Ardından tören sonrası
ateş yakılacak odunların yığıldığı deniz kenarına doğru ilerliyorum. Çerkes
kalpağıyla bir bey, geleneksel kıyafetleri içindeki kızını seviyor. Röportaj
yaptığımı görmüş. O da konuşmak istiyor. Samimi ve hissi ses tonuyla bana
nereden geldiğimi soruyor. Söylüyorum. Kendisi denizciymiş. İtalya’ya,
İspanya’ya mal taşıyorlarmış. Bana da sor diye rica ediyor. Anadilde eğitim
hakkında ne düşündüğünü soruyorum. “İnsanlık hakkıdır” diye başlıyor sözlerine
ve kendinden emin ekliyor, ” Bir insanının ana dilini konuşup konuşmaması
kimsenin alıp verebileceği hak değildir. Bu Allah tarafından bahşedilmiş bir
şeydir ve tartışılması söz konusu bile olamaz.” Adige dili eğitimi veren bölümlerin bazı üniversitelerde açıldığını
ve bunun anaokulundan itibaren öğretilmesi arzusu olduğunu da belirtiyor Ferruh
Bey. Kendisini nasıl tanımladığını
sorduğumda bir lahza düşünüyor. “Ben Çerkes’im ve Türk üst kimliğini kabul
etmiyorum” diyor.
Ellinde Türk bayrağı
tutan iki kadına yaklaşıyorum. Meral hanım emekli öğretmenmiş. Belli olduğunu
söylüyorum. Kahkahaya atarak karşılık veriyor. Yanında arkadaşı var o da öğretmenmiş. Ses kayıt cihazını çıkarınca bir an tedirgin oluyorlar.
Ancak bana çabuk ısınıp konuşmaya
başlıyorlar. Anadilde eğitim ve Çerkes haklarının Türkiye’deki vaziyeti
hakkında fikirleri olup olmadığını soruyorum. Meral hanım bölüyor sözümü.
“Türkiye’de anadilde eğitim olmaz. Tek bir dil olur. Bakın hepimiz Türk’üz.
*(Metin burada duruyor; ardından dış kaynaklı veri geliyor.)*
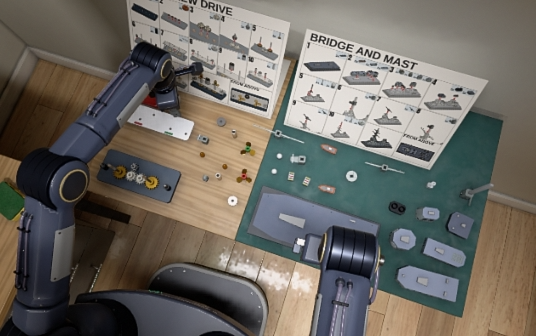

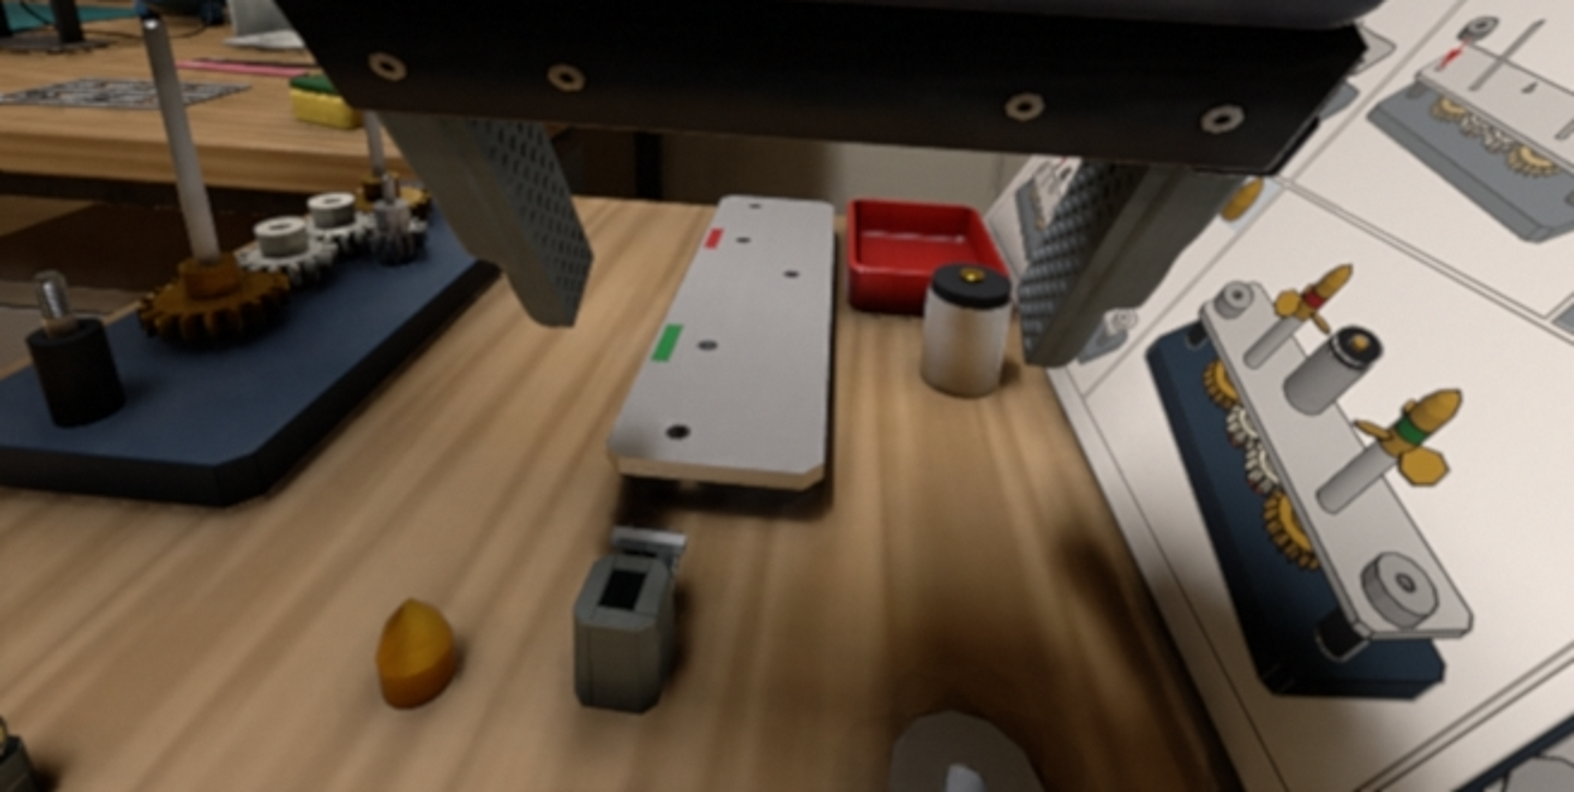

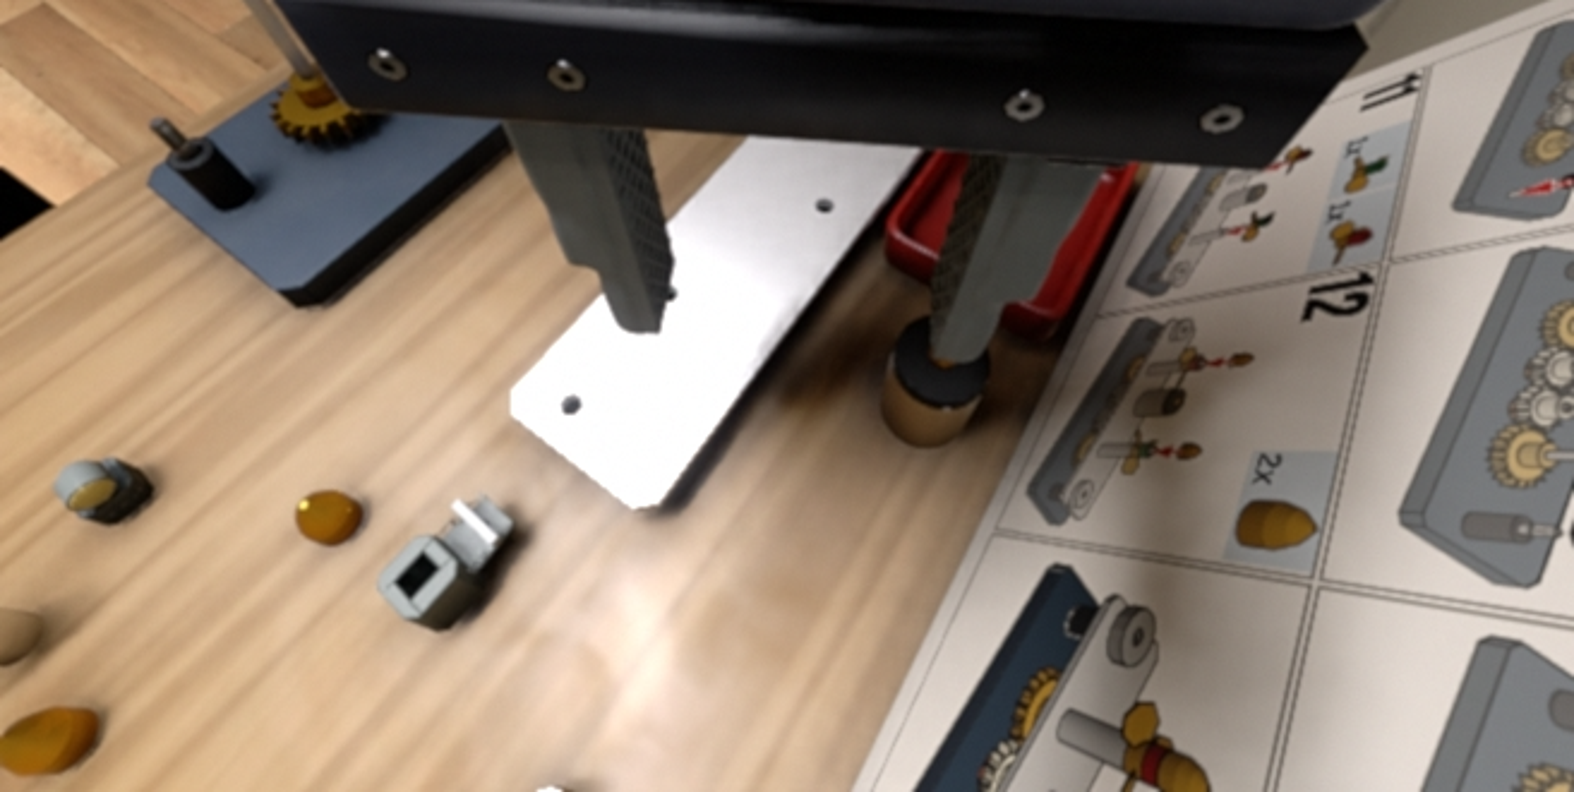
Ben
şahsen Çerkesliği bir memleket meselesi olarak görüyorum.” Bana nereli olduğumu
soruyor. Öğretmenlerin o kendine has baskınlığıyla. Samsunlu olduğumu
söylüyorum. “Bak” diyor “İşte sen Samsunlusun biz de Kafkasyalıyız ama Türk’üz
değil mi ikimizde?” Aklım karışıyor. Ayten hanım da diğerini onaylayacak
nitelikte şeyler söylemeye başlıyor. “Bu topraklarda doyuyorsak hepimiz
Türk’üz. Düşünsenize o kadar çok isteyen olur ki o zaman işin içinden çıkamayız”
diye devam ediyor fikrini kuvvetlendirmek için. Yanıt beklermiş gibi yüzüme
bakıyorlar. Bir şey demiyorum. Teşekkür ederek yanlarından ayrılıyorum.
Tören boyunca dernek
başkanları sırayla konuşuyor. Belediye başkanının kürsüdeyken “Galatasaray maçı
yerine buraya gelmeyi tercih ettim” demesi üzerine çevreden “lütfettiniz” sesleri
yükseliyor. Ferruh Bey alaylı bir eda ile gülümsüyor. Anıtın açılışı yapılıyor. Alkışlar çok cılız
kalıyor. Belli ki kimse beğenmemiş. Yanımdaki çocuk, “Bu hiçbir şeye benzememiş
ki” diyor.
Hemen ardından
gösteriler başlıyor. Hava kararmaya yüz tutmuş. Ilık bir meltem esiyor,
Yistanbıloka (İstanbul Yolcuları) ezgisinin büyüsü ile birleşerek tüylerimi
ürpertiyor. Müzik hissi iletmenin en iyi yoludur kelamını şimdi daha iyi
kavrıyorum. Rus Konsolosluğunun önündeki
acıyı yavaş yavaş anlamaya başlıyorum. Ezginin en güzel bölümüne geliyoruz. Bu
esnada gözümün önüne sürülen Çerkes kafileleri beliriyor. Pyotr Gruzinskiy’nin tablosunu anımsıyorum. Arkada sisli Kafkas dağları,
ön planda sürülen Çerkesler kağnıların üzerinde perişan ve biçare.
Ertesi gün İstanbul
Kafkas Derneği Başkanı Ümit Duman’ın Üsküdar’daki ofisindeyim. Nezaketle
karşılıyor beni. Hoş bir ses tonu ile elimi sıkıyor. Güleç yüzlü, iyi bakışlı
bir adam Ümit Bey. Geliş niyetimi bir
kez daha yeniliyorum. Kendisinden hükümetin politikaları hakkında bilgi almak
ve bu konuda ne düşündüğünü öğrenmek
arzusundayım. Girizgâh olarak hükümetin
Çerkes dili konusunda geçtiğimiz yıllarda attığı adımlardan bahsetmesini rica
ediyorum. “Geçtiğimiz yıllarda bakanlığın onayı ile seçmeli ders olan
Çerkesceyi bir gelişme olarak algılıyoruz” diyor. Ardından yüzü memnuniyetsiz
bir hal alarak ekliyor, “Fakat kesinlikle yeterli değil. Hatta dalga geçildi
bizimle diye düşünüyoruz.” Neden sorusu yüzümde belirmiş olmalı ki sormadan
devam ediyor konuşmasına, “Yetersizdi, göstermelikti”. Peki, bunu size hiçbir
katkısı olmadı mı diye sual ediyorum. Cevap veriyor “Bize bir avantaj sağladı.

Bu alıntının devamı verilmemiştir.